Social gaming giant Zynga is expected to report a loss of between US$90m and US$105m for its third quarter on revenues of between US$300m and US$305m.
It is understood that the popularity of its Ville staple games are waning and the company has to write down a charge of US$85m in relation to its acquisition of OMGPOP.
For the full year, revenues are expected to be up to US$1.1bn, down from US$1.2bn originally projected.
“The third quarter of 2012 continued to be challenging and, while many of our games performed to plan, as a whole we did not execute to our satisfaction,” said Mark Pincus, CEO and founder, Zynga.
“We’re addressing these near-term challenges by implementing targeted cost reductions in the fourth quarter and rationalising our product R&D pipeline to reflect our strategic priorities. At the same time, we are continuing to invest in our mobile business where we have one of the strongest positions in the industry.

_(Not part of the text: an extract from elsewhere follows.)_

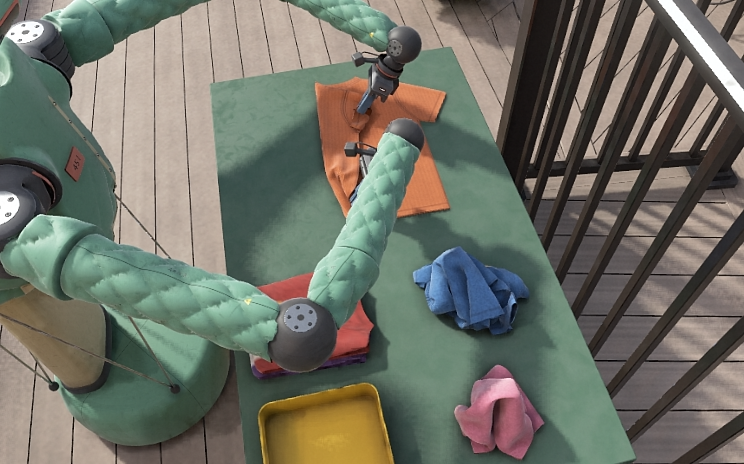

“These actions support our strategy to transition from being a first party web game developer to a multiplatform game network. We remain optimistic about the opportunity for social gaming and the power of our player network of 311m monthly active users.
“When we offer our players highly engaging content, they respond. FarmVille2 has been our most successful launch since CastleVille in terms of daily bookings, and we now offer three of the top 5 most popular mobile games in the US in terms of time spent, according to Nielsen,” Pincus said.
Zynga is report its third-quarter 2012 financial results on 24 October.